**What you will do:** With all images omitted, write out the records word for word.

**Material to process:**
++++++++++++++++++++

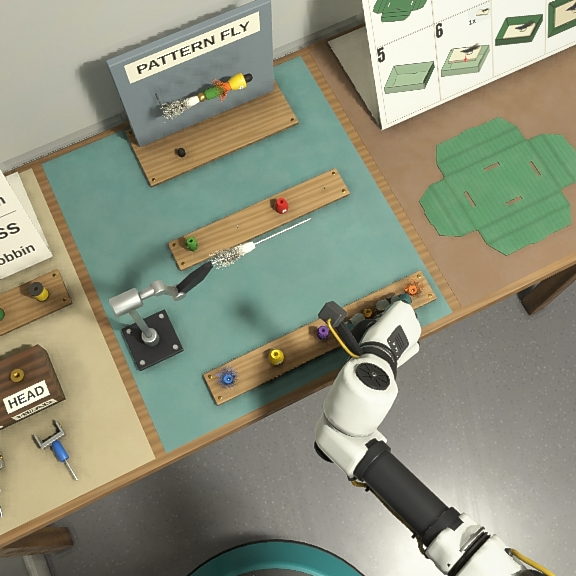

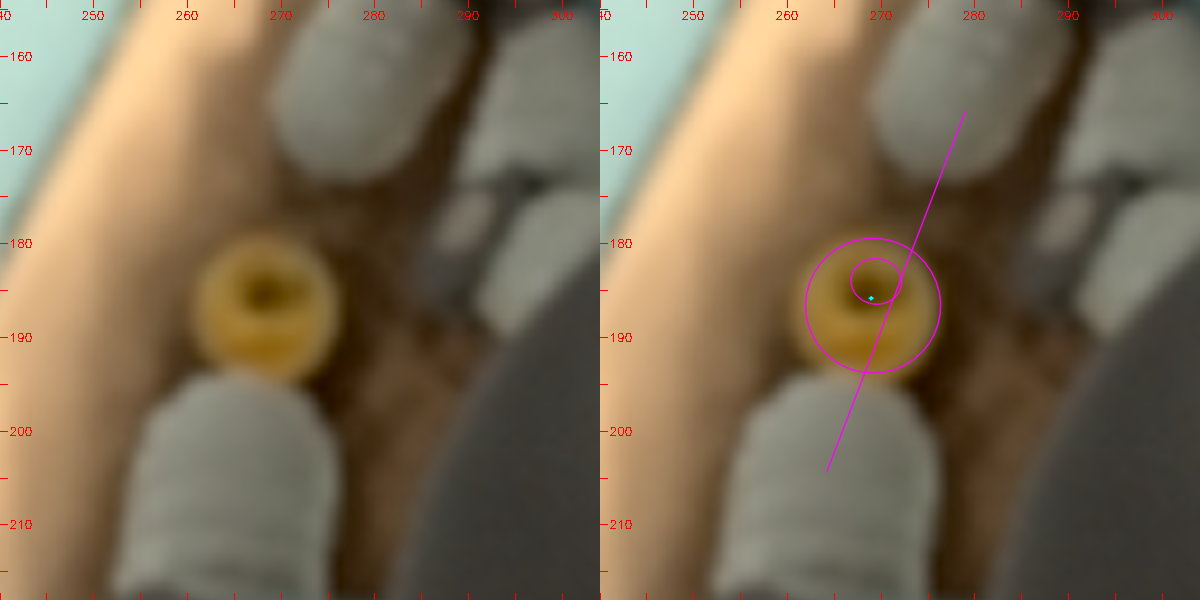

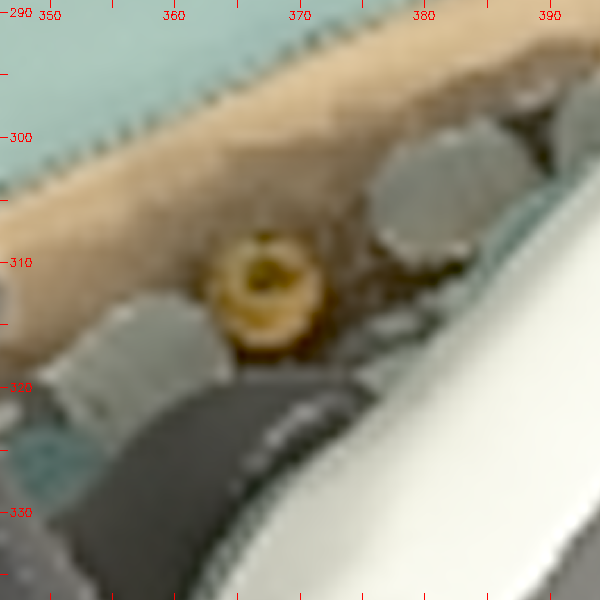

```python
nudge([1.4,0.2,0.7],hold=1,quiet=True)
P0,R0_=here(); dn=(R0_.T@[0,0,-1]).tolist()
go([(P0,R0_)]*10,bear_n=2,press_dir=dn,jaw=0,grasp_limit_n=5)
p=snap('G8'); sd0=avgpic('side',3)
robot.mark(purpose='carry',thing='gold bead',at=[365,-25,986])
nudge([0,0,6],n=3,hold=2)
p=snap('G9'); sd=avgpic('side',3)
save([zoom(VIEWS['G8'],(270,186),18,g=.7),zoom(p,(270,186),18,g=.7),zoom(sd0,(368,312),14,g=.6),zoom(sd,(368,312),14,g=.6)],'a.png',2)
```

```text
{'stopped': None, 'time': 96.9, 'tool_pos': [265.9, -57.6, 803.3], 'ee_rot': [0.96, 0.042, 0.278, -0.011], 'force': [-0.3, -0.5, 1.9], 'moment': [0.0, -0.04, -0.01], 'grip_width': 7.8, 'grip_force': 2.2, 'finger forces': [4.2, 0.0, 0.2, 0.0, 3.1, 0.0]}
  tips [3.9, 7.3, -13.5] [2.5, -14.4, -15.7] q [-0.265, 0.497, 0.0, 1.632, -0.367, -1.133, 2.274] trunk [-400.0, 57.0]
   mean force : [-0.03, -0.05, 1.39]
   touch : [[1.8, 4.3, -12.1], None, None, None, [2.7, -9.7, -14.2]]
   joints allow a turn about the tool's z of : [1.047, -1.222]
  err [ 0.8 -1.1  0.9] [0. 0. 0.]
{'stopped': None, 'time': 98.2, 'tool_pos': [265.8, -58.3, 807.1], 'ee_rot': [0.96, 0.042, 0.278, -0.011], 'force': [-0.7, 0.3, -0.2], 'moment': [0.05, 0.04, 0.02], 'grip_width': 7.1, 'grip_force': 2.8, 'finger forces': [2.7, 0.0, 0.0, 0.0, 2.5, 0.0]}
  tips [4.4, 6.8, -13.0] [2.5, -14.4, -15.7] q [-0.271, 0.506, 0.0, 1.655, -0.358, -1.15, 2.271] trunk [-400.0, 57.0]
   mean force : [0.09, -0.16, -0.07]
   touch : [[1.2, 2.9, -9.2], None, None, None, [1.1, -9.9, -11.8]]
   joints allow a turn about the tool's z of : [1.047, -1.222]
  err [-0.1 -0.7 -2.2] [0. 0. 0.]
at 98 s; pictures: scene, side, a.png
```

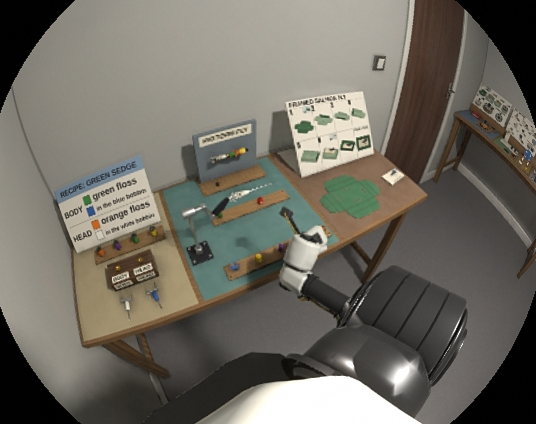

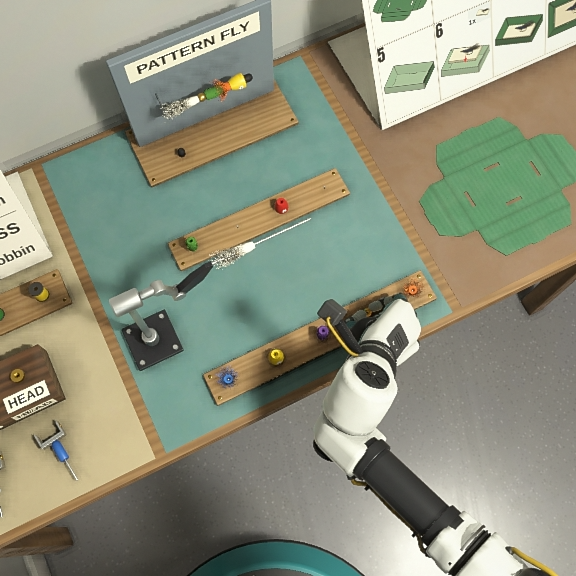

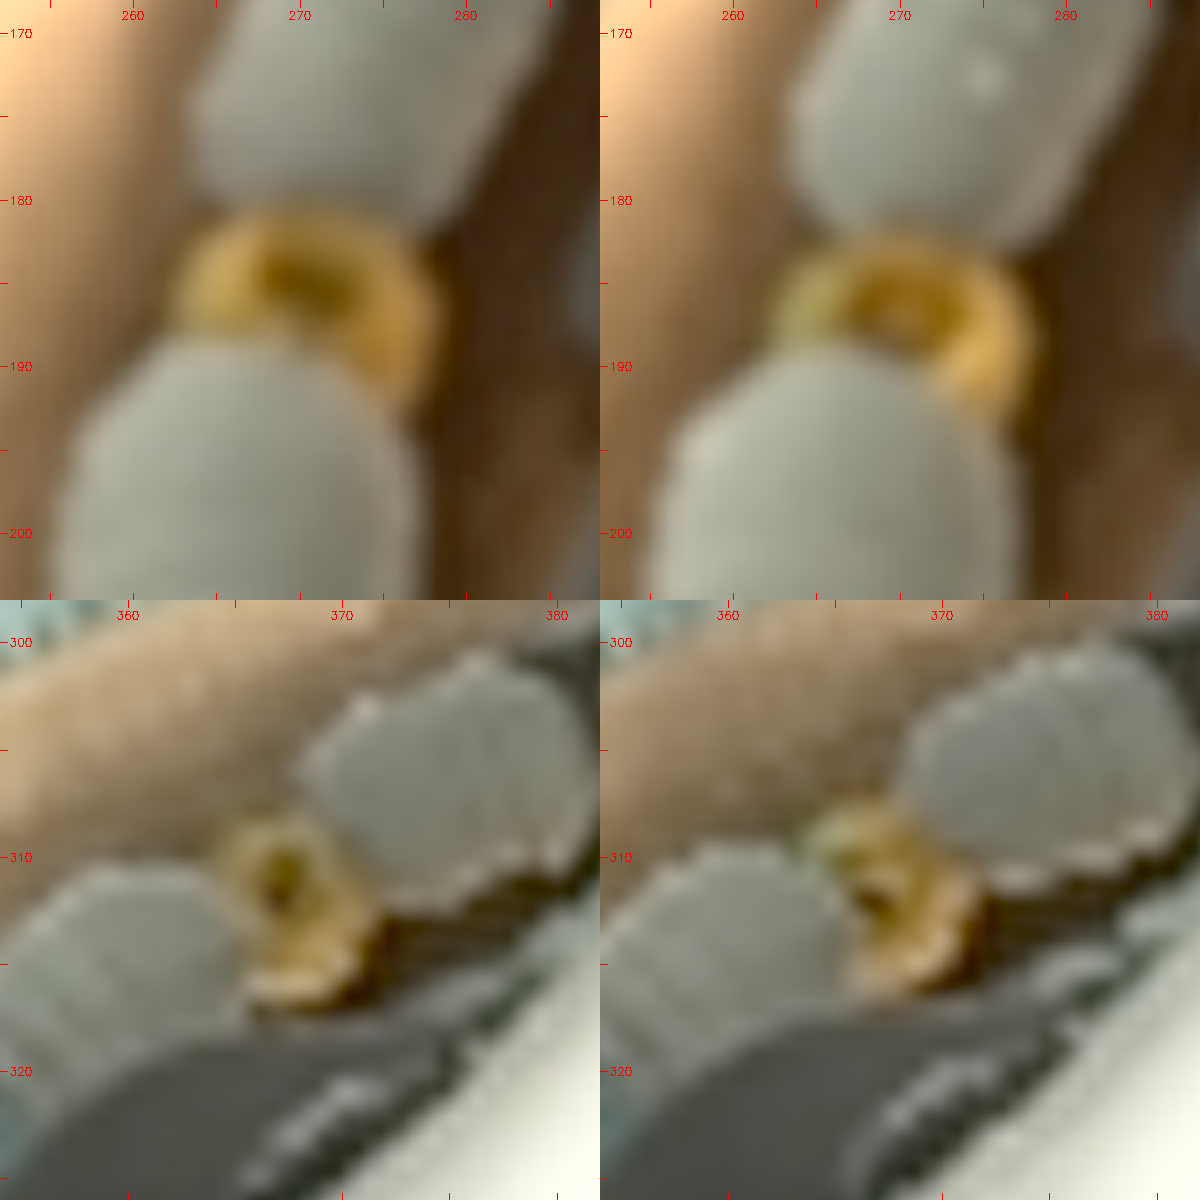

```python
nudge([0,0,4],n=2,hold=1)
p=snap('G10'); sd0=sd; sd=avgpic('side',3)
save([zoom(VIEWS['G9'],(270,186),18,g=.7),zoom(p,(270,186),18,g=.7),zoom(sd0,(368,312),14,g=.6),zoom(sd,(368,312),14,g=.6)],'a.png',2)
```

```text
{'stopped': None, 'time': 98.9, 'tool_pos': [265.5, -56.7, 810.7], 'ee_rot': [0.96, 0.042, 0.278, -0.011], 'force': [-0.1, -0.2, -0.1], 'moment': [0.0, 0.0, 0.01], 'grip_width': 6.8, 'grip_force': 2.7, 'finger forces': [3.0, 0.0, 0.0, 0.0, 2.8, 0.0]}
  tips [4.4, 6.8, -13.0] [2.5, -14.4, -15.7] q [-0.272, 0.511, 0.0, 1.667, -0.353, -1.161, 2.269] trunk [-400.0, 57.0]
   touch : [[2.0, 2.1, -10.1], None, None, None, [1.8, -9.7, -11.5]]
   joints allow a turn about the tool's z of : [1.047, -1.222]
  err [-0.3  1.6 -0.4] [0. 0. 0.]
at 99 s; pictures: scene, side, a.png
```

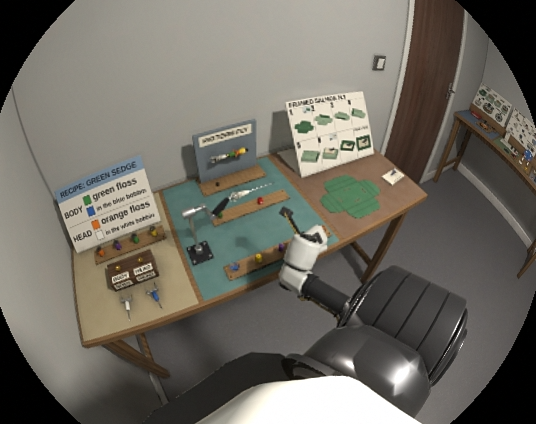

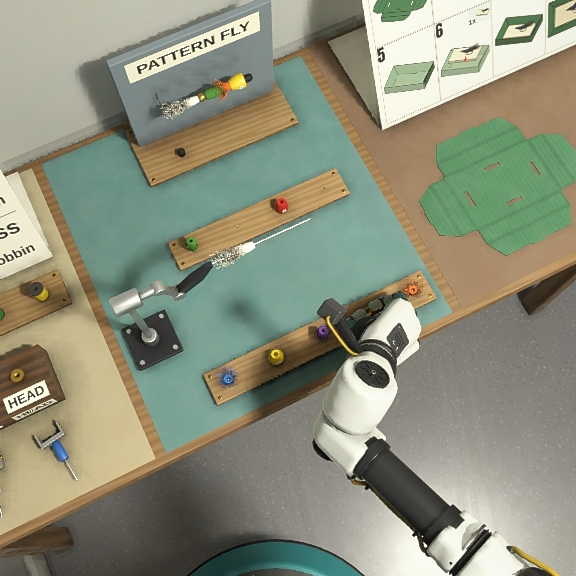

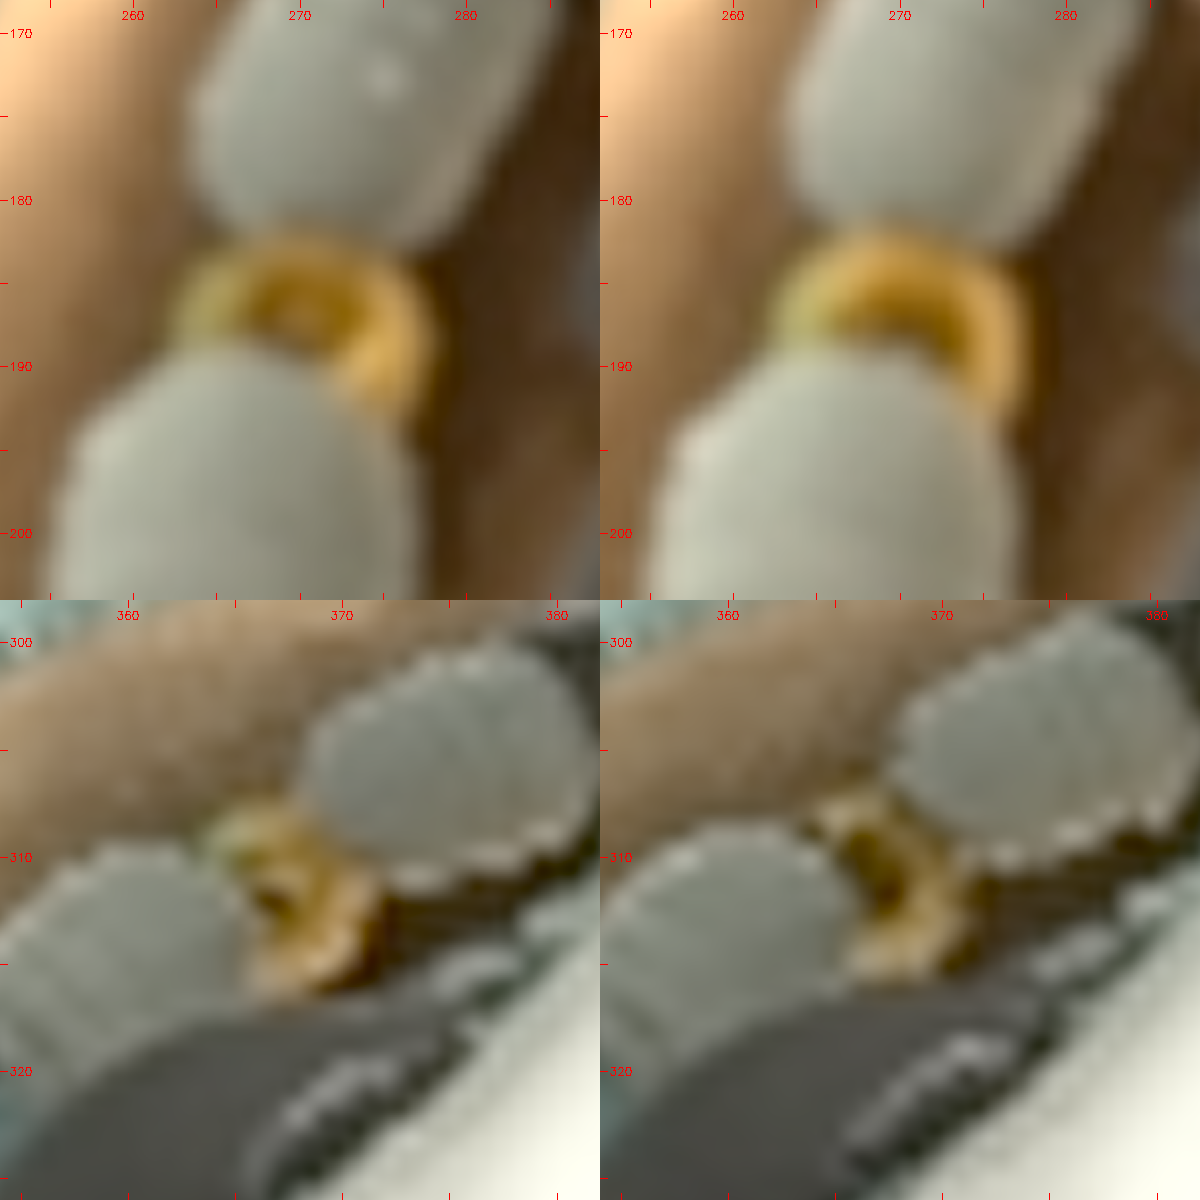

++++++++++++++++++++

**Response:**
```python
nudge([1.4,0.2,0.7],hold=1,quiet=True)
P0,R0_=here(); dn=(R0_.T@[0,0,-1]).tolist()
go([(P0,R0_)]*10,bear_n=2,press_dir=dn,jaw=0,grasp_limit_n=5)
p=snap('G8'); sd0=avgpic('side',3)
robot.mark(purpose='carry',thing='gold bead',at=[365,-25,986])
nudge([0,0,6],n=3,hold=2)
p=snap('G9'); sd=avgpic('side',3)
save([zoom(VIEWS['G8'],(270,186),18,g=.7),zoom(p,(270,186),18,g=.7),zoom(sd0,(368,312),14,g=.6),zoom(sd,(368,312),14,g=.6)],'a.png',2)
```

```text
{'stopped': None, 'time': 96.9, 'tool_pos': [265.9, -57.6, 803.3], 'ee_rot': [0.96, 0.042, 0.278, -0.011], 'force': [-0.3, -0.5, 1.9], 'moment': [0.0, -0.04, -0.01], 'grip_width': 7.8, 'grip_force': 2.2, 'finger forces': [4.2, 0.0, 0.2, 0.0, 3.1, 0.0]}
  tips [3.9, 7.3, -13.5] [2.5, -14.4, -15.7] q [-0.265, 0.497, 0.0, 1.632, -0.367, -1.133, 2.274] trunk [-400.0, 57.0]
   mean force : [-0.03, -0.05, 1.39]
   touch : [[1.8, 4.3, -12.1], None, None, None, [2.7, -9.7, -14.2]]
   joints allow a turn about the tool's z of : [1.047, -1.222]
  err [ 0.8 -1.1  0.9] [0. 0. 0.]
{'stopped': None, 'time': 98.2, 'tool_pos': [265.8, -58.3, 807.1], 'ee_rot': [0.96, 0.042, 0.278, -0.011], 'force': [-0.7, 0.3, -0.2], 'moment': [0.05, 0.04, 0.02], 'grip_width': 7.1, 'grip_force': 2.8, 'finger forces': [2.7, 0.0, 0.0, 0.0, 2.5, 0.0]}
  tips [4.4, 6.8, -13.0] [2.5, -14.4, -15.7] q [-0.271, 0.506, 0.0, 1.655, -0.358, -1.15, 2.271] trunk [-400.0, 57.0]
   mean force : [0.09, -0.16, -0.07]
   touch : [[1.2, 2.9, -9.2], None, None, None, [1.1, -9.9, -11.8]]
   joints allow a turn about the tool's z of : [1.047, -1.222]
  err [-0.1 -0.7 -2.2] [0. 0. 0.]
at 98 s; pictures: scene, side, a.png
```




```python
nudge([0,0,4],n=2,hold=1)
p=snap('G10'); sd0=sd; sd=avgpic('side',3)
save([zoom(VIEWS['G9'],(270,186),18,g=.7),zoom(p,(270,186),18,g=.7),zoom(sd0,(368,312),14,g=.6),zoom(sd,(368,312),14,g=.6)],'a.png',2)
```

```text
{'stopped': None, 'time': 98.9, 'tool_pos': [265.5, -56.7, 810.7], 'ee_rot': [0.96, 0.042, 0.278, -0.011], 'force': [-0.1, -0.2, -0.1], 'moment': [0.0, 0.0, 0.01], 'grip_width': 6.8, 'grip_force': 2.7, 'finger forces': [3.0, 0.0, 0.0, 0.0, 2.8, 0.0]}
  tips [4.4, 6.8, -13.0] [2.5, -14.4, -15.7] q [-0.272, 0.511, 0.0, 1.667, -0.353, -1.161, 2.269] trunk [-400.0, 57.0]
   touch : [[2.0, 2.1, -10.1], None, None, None, [1.8, -9.7, -11.5]]
   joints allow a turn about the tool's z of : [1.047, -1.222]
  err [-0.3  1.6 -0.4] [0. 0. 0.]
at 99 s; pictures: scene, side, a.png
```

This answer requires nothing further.